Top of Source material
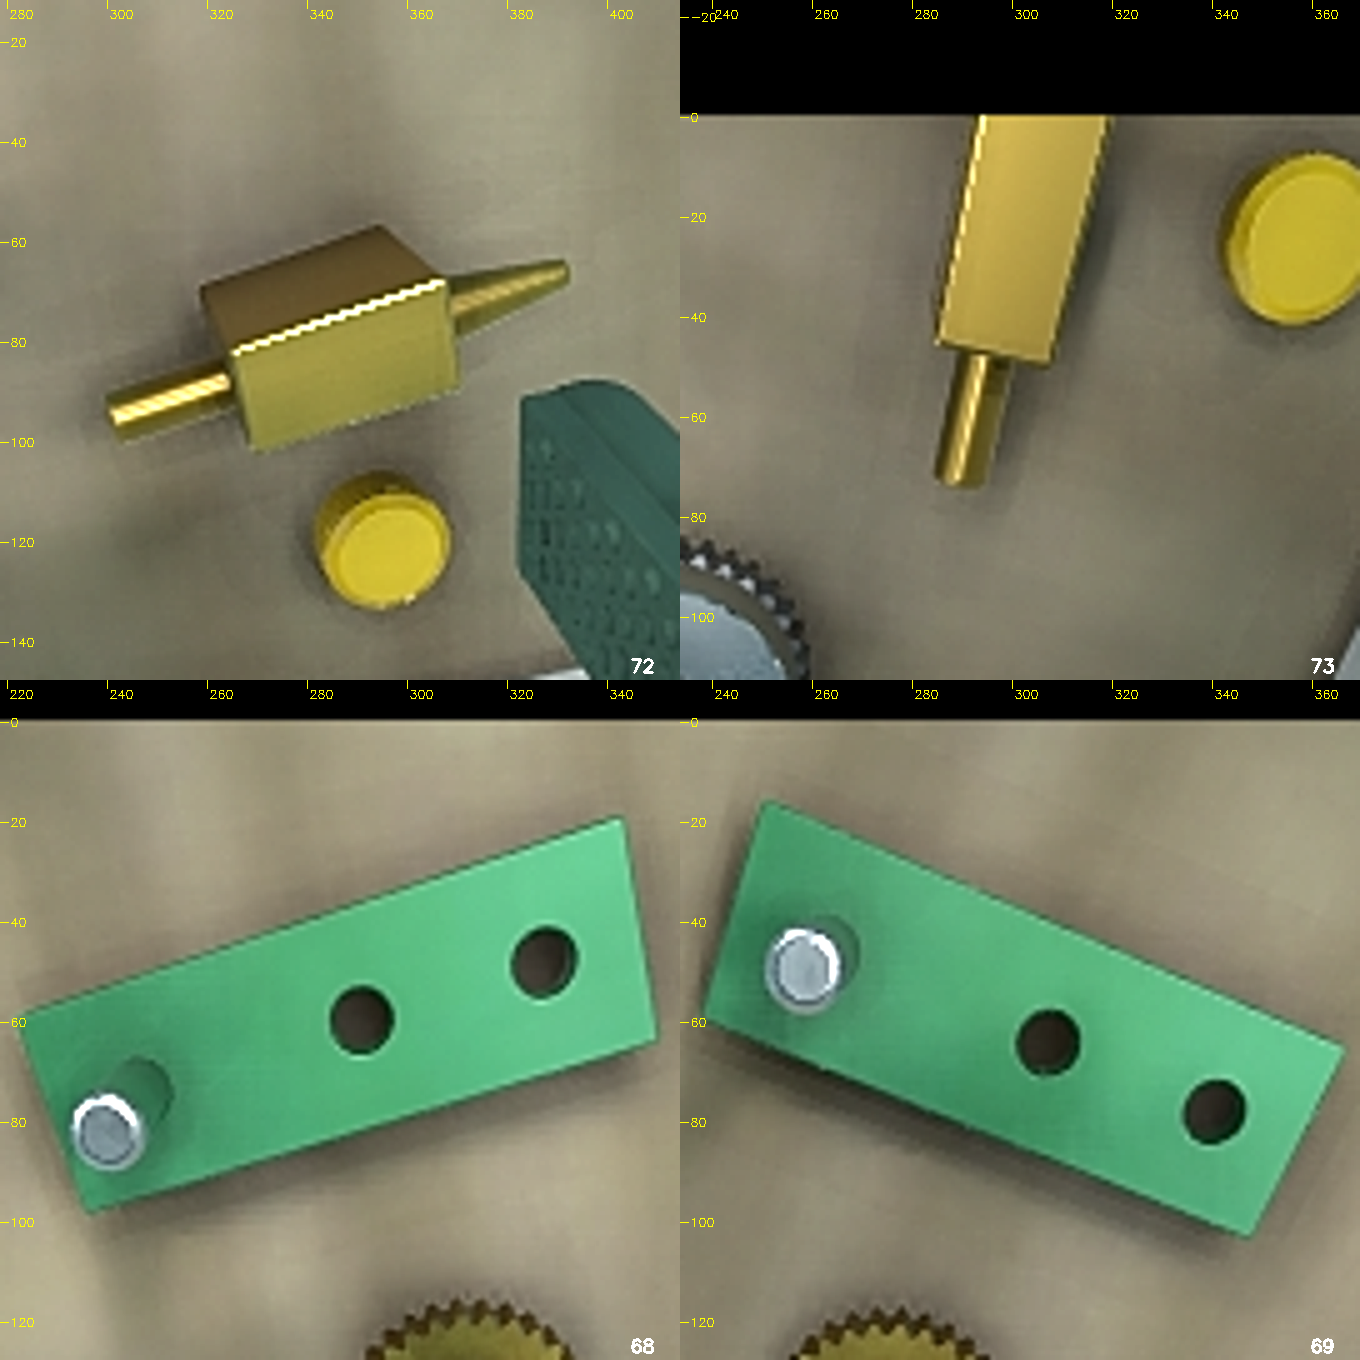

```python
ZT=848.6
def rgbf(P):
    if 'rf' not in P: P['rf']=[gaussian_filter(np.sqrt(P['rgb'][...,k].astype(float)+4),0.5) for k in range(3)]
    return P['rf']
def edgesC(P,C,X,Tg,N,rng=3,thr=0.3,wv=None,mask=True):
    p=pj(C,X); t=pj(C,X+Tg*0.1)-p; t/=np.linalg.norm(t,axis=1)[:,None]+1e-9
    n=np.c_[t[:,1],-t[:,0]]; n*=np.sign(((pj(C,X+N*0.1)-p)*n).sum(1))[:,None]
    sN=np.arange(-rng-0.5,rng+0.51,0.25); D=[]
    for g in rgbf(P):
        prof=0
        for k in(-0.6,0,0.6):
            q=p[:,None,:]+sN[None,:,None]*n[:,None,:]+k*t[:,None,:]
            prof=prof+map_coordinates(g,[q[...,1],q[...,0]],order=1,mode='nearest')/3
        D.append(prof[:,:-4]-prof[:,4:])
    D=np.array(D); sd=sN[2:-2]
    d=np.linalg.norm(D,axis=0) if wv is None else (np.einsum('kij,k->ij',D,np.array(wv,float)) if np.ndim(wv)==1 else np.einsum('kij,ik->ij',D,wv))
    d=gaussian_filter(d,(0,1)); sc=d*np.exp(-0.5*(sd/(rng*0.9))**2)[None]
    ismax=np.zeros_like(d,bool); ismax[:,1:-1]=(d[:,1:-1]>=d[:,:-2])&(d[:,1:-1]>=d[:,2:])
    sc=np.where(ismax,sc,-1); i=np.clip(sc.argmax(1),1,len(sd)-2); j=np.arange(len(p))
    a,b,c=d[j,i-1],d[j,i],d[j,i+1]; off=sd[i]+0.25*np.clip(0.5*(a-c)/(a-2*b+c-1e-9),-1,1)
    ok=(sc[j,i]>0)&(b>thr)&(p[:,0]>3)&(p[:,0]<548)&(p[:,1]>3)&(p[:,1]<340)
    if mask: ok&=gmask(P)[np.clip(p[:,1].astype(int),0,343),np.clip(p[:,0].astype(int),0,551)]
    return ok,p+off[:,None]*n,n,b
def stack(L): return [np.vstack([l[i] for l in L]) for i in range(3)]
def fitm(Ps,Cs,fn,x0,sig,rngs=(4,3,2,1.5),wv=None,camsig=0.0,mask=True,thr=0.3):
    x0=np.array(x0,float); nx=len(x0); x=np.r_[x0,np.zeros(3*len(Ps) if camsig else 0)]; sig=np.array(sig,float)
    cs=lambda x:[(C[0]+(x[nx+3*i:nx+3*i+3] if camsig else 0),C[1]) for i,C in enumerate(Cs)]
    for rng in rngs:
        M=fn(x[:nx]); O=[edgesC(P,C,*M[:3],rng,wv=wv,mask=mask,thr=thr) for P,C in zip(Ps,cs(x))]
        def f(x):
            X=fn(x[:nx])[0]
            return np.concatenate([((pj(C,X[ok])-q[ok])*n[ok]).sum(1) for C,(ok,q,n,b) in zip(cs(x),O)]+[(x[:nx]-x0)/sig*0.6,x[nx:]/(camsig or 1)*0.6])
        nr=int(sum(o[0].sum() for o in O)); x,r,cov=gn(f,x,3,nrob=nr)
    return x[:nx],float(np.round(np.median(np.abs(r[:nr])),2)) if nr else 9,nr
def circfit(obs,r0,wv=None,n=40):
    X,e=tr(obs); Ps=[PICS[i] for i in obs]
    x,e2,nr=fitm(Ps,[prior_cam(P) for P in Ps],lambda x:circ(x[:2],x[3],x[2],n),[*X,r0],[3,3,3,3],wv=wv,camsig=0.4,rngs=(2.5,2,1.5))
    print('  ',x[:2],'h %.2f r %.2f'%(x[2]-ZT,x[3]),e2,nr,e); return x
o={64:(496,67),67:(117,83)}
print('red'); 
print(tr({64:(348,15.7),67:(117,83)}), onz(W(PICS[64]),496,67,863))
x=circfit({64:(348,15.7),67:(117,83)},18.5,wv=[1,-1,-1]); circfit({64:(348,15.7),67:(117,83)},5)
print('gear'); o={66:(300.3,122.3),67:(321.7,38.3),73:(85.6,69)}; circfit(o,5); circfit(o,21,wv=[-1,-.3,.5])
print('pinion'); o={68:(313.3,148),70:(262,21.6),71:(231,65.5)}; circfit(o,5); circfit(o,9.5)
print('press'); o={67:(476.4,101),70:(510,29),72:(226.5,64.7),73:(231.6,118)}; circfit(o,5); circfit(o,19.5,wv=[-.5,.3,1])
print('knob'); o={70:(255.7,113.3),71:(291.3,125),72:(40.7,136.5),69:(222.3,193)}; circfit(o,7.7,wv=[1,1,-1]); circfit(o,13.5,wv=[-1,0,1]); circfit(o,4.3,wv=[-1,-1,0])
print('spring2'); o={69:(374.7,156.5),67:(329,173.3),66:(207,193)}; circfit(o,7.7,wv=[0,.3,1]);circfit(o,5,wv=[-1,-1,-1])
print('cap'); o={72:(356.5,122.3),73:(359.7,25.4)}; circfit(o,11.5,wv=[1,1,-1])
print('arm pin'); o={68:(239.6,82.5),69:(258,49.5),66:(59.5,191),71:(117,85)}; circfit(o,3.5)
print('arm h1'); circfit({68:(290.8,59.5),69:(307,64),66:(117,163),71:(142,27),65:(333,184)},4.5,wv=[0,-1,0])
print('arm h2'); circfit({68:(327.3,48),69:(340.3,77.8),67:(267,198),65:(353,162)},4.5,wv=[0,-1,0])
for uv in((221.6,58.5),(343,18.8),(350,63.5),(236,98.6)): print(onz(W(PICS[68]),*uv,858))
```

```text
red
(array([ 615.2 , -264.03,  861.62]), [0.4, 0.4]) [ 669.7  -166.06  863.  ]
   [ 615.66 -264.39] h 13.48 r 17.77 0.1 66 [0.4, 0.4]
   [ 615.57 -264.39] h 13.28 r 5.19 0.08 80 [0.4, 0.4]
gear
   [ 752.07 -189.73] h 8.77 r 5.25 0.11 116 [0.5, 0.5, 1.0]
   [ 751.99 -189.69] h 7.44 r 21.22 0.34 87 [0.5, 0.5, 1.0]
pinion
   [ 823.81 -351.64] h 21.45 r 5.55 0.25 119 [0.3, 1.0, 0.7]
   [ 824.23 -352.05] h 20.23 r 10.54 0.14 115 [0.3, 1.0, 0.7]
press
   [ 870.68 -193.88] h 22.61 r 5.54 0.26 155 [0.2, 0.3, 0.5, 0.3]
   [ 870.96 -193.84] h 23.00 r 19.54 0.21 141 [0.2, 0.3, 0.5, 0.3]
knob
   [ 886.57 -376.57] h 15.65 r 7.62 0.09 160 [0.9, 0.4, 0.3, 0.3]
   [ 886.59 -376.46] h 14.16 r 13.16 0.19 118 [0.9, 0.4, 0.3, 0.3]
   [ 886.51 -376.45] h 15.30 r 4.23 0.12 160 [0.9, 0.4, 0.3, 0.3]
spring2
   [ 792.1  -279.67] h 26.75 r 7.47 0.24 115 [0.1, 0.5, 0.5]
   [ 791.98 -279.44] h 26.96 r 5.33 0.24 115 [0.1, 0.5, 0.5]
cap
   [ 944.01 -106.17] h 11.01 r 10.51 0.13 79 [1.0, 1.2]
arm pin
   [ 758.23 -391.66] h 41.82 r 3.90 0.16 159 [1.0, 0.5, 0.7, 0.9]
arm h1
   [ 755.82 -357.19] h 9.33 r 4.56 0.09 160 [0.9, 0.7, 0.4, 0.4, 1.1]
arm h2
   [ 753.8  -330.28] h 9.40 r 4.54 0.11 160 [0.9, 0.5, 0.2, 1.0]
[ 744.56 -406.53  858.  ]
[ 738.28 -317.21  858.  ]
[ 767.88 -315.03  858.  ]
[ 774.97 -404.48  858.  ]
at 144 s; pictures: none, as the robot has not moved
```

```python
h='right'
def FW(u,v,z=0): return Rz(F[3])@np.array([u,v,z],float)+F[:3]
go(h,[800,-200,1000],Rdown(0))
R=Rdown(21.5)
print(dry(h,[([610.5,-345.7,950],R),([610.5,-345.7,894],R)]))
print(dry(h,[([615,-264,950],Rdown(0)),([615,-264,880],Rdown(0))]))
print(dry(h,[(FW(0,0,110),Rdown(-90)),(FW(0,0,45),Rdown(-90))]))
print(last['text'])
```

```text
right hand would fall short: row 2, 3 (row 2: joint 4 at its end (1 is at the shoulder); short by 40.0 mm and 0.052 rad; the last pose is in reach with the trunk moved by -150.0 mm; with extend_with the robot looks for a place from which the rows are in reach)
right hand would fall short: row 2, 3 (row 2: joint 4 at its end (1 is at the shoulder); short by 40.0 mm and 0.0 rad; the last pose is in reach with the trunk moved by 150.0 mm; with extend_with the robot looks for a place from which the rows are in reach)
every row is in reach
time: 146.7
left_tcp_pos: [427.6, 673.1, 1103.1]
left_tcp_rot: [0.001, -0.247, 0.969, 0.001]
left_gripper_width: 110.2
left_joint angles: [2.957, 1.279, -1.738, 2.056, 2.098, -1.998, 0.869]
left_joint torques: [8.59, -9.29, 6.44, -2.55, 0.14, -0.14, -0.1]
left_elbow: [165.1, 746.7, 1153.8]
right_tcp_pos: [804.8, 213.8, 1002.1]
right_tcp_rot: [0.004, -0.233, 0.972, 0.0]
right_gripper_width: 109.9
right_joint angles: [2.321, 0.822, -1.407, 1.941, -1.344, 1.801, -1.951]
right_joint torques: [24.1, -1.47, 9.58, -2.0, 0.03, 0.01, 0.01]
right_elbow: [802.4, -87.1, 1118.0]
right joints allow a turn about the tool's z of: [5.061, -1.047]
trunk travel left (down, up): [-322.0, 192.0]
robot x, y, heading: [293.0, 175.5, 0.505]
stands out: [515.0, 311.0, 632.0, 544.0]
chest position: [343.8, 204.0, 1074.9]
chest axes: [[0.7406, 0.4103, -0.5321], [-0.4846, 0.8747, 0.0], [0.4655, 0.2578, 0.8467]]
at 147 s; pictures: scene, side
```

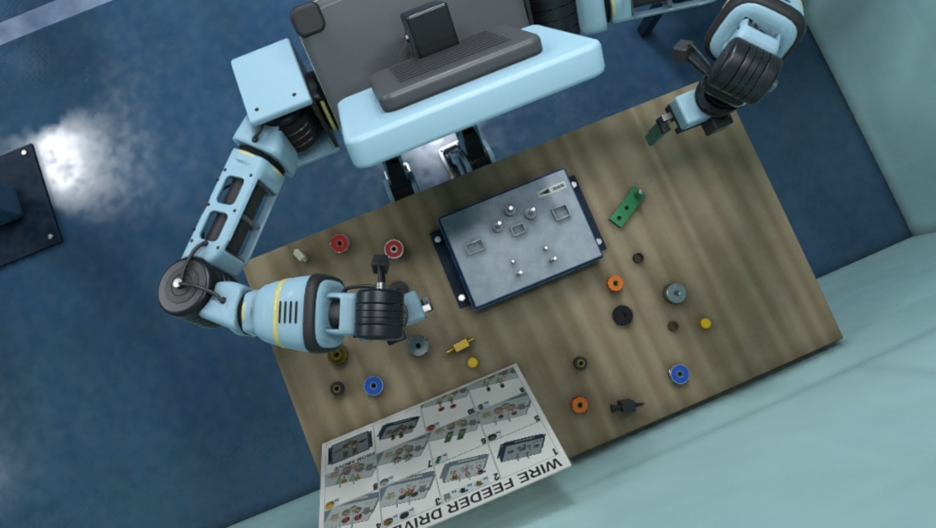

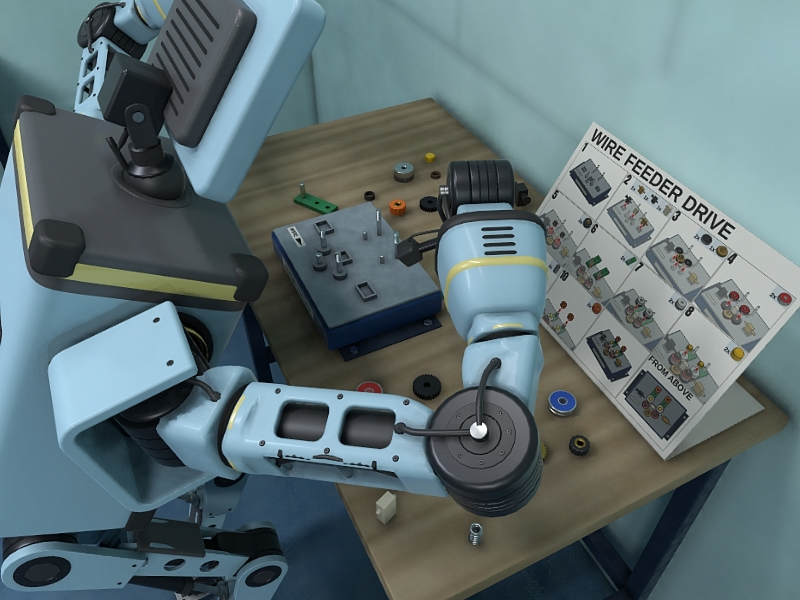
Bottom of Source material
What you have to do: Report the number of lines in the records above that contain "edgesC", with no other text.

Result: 2